GSA Connects 2023 Meeting in Pittsburgh, Pennsylvania

Paper No. 263-3
Presentation Time: 2:20 PM

NEW DETRITAL METHODOLOGY FOR MAFIC TERRAINS: SINGLE BASALT GRAIN INCREMENTAL 40AR/39AR AGE DETERMINATIONS


OKWUEZE, Odinaka, KONRAD, Kevin and CAPALDI, Tomas, Department of Geoscience, University of Nevada, Las Vegas, 4505 S. Maryland Parkway, Las Vegas, NV 89154-4010

Single-grain detrital geochronology is a powerful tool for assessing the first-order temporal evolution of a region. However, current methodologies tend to focus on mineral phases such as zircon, sanidine, hornblende, and rutile, that in ocean island environments like Iceland are rare or absent, and fail to capture the regional temporal magmatic history. Here we present preliminary results using 40Ar/39Ar incremental heating geochronology on single basaltic grains recovered from river catchments in Iceland. To test the viability of the method we selected 19 1-2mm sized grain samples from 5 catchments in Iceland. These river samples erode tholeiitic to transitional/alkaline volcanic rocks with a predicted age range of 100 ka to 15 Ma.

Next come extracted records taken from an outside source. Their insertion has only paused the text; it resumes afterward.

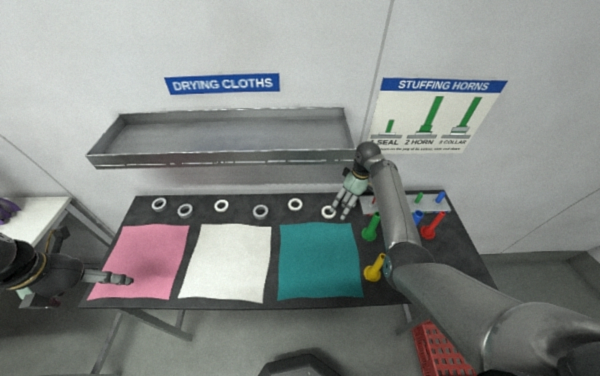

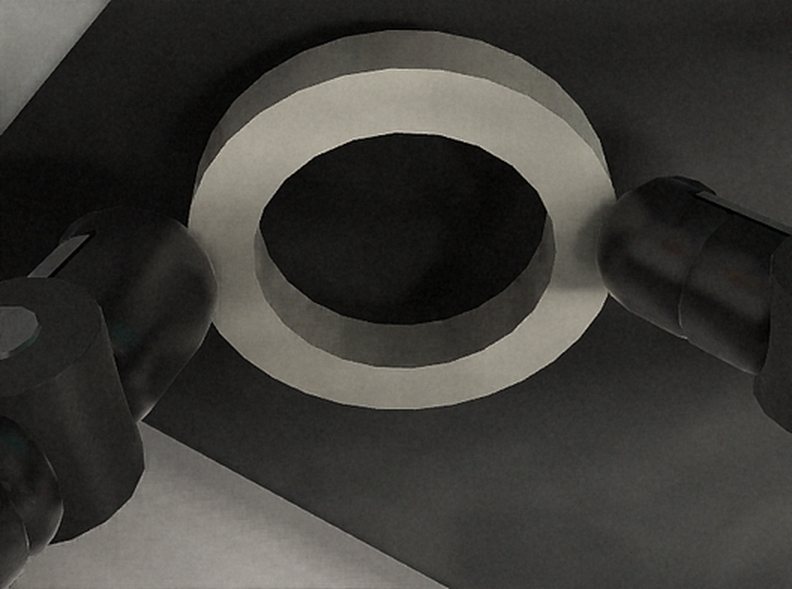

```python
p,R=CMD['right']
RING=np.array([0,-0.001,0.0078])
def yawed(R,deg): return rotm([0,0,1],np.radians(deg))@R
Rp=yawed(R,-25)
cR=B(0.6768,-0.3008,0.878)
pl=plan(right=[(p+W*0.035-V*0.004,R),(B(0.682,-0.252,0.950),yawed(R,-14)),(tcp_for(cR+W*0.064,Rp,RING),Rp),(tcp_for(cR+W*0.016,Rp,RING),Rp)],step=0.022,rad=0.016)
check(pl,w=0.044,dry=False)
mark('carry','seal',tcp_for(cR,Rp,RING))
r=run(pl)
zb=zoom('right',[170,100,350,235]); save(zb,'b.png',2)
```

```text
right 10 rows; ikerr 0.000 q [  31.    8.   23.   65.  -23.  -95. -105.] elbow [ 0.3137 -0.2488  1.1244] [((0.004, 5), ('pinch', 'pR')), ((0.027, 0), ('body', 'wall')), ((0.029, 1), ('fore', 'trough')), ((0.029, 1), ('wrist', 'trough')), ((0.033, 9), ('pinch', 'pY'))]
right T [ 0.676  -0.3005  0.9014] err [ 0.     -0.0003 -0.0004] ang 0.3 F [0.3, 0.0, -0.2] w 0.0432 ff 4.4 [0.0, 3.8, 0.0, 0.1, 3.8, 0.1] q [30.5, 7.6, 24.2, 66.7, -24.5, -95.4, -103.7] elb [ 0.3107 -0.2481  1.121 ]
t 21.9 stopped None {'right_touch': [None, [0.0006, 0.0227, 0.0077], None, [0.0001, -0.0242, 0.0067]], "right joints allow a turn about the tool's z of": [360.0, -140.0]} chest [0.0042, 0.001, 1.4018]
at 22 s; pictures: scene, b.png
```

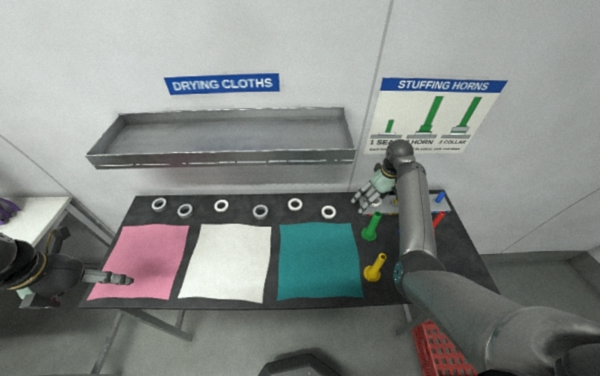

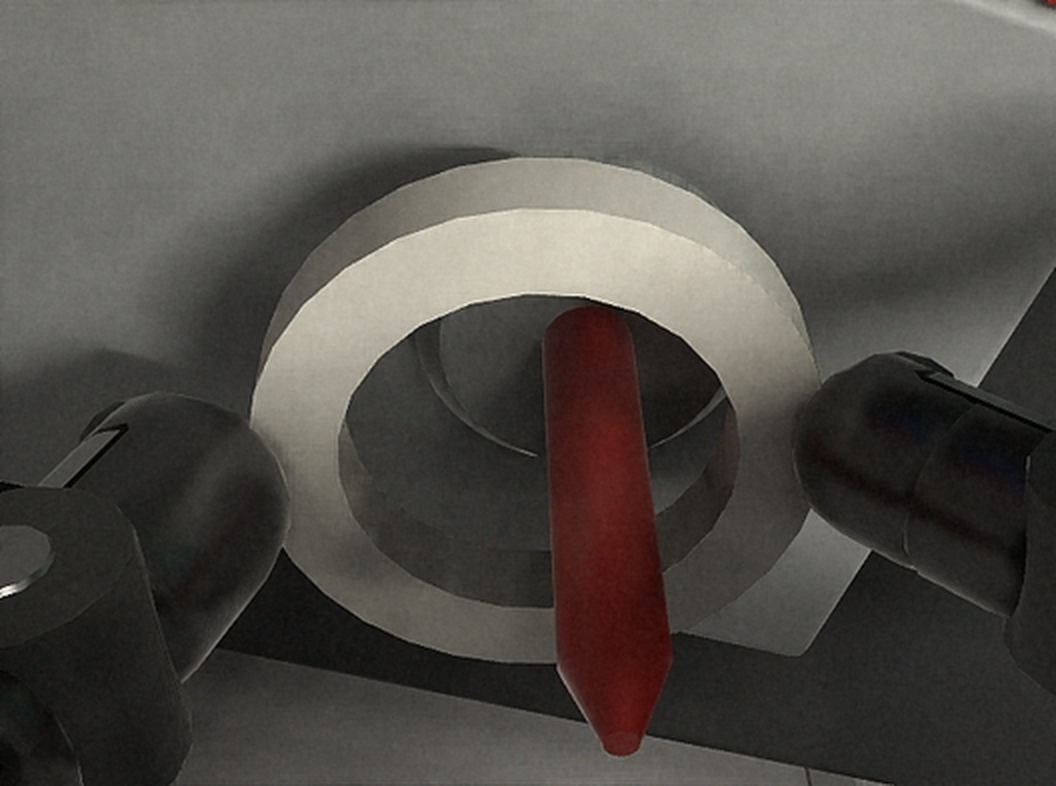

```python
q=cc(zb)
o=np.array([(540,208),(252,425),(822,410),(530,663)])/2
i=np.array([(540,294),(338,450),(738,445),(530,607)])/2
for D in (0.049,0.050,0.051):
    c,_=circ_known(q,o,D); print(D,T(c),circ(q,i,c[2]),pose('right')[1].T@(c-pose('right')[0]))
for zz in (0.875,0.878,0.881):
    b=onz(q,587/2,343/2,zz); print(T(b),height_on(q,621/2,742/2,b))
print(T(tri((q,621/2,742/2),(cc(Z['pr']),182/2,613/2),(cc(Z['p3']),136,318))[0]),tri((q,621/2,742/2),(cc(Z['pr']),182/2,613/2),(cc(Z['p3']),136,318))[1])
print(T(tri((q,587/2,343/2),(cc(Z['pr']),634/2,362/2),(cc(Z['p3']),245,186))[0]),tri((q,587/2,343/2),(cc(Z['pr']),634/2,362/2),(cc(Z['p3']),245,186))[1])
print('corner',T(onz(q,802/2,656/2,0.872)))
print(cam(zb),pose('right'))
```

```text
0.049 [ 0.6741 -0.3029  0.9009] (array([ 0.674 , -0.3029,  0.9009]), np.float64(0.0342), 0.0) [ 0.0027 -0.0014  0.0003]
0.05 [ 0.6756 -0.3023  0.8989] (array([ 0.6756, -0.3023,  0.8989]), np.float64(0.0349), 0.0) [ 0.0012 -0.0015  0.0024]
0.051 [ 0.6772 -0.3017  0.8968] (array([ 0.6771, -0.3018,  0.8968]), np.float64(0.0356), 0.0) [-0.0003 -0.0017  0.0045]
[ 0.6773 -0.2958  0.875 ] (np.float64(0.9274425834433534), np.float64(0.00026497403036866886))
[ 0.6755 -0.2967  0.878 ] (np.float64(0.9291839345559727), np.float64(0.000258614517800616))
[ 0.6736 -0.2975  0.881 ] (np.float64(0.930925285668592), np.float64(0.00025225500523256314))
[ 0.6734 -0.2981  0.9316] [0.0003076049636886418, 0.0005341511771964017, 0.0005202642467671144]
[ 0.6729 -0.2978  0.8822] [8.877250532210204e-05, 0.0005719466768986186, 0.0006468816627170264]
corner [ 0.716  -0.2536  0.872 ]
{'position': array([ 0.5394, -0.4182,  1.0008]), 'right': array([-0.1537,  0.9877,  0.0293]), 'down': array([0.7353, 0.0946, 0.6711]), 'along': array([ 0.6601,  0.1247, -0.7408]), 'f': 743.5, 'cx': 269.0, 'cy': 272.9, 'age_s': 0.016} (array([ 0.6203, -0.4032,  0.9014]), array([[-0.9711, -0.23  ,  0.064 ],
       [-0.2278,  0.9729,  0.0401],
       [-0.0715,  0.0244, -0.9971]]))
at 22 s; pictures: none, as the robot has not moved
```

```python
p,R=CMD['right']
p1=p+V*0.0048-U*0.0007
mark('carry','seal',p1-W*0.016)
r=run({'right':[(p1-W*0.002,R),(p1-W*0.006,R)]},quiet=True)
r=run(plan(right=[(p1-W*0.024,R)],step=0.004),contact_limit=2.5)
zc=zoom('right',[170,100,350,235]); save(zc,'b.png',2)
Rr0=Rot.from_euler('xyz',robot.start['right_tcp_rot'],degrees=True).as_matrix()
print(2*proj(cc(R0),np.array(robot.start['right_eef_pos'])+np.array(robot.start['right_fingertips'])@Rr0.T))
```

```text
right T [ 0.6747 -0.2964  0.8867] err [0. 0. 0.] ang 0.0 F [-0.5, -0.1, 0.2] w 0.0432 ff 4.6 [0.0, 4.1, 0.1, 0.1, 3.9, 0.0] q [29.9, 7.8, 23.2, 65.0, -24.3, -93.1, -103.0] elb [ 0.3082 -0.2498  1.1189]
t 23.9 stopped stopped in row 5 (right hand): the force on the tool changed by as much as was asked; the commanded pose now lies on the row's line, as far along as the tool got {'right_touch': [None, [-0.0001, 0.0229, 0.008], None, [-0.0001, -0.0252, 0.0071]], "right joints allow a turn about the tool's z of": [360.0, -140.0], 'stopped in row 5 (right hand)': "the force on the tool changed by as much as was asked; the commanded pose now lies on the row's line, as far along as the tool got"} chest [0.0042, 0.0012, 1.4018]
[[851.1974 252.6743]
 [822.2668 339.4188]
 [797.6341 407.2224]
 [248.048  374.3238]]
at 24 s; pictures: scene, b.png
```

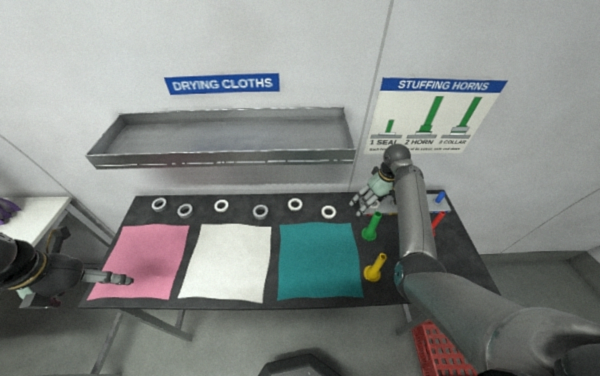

Samples were broken into three distinct preparation groups, one set cleaned through sonication in acetone and two groups with variable acid leaching. Samples were heated using a vacuum furnace and gas was analyzed using a NGX noble gas mass spectrometer with ATONA amplifiers housed within the Nevada Isotope Geochronology Laboratory. Experiments consisted of 19 to 23 individual heating steps. In total 15 of the 19 incremental heating experiments produced concordant age plateaus with 39Ar percent varying from 55 – 100% and probability of fit factors >5%. Ten of the heating experiments had tightly concordant subatmospheric inverse isochron intercepts (typically 40Ar/36Arint of 293-295; relative to a 40Ar/36ArAtmo of 298.56) consistent with their glassy composition. However, irradiation recoil effects appear to be minimal or non-existent. Uncertainties (2σ) ranged from 1% to 7% for lava flows older than 1 Ma (n=7) and 9% to 86% for flows younger than 1 Ma (n=8). The furnace blank to sample ratio was the primary control on the uncertainties and using a low blank laser system would improve the error considerably. We found that less altered grains with abundant glass yielded more precise age data due to the higher 39ArK and 40Ar* signals. The initial results here are very promising and show 40Ar/39Ar incremental heating experiments on single grains is a viable detrital geochronology method in mafic terrains. Future work will focus on testing and refining the method by experimenting with heating through a diode laser to further increase efficiency.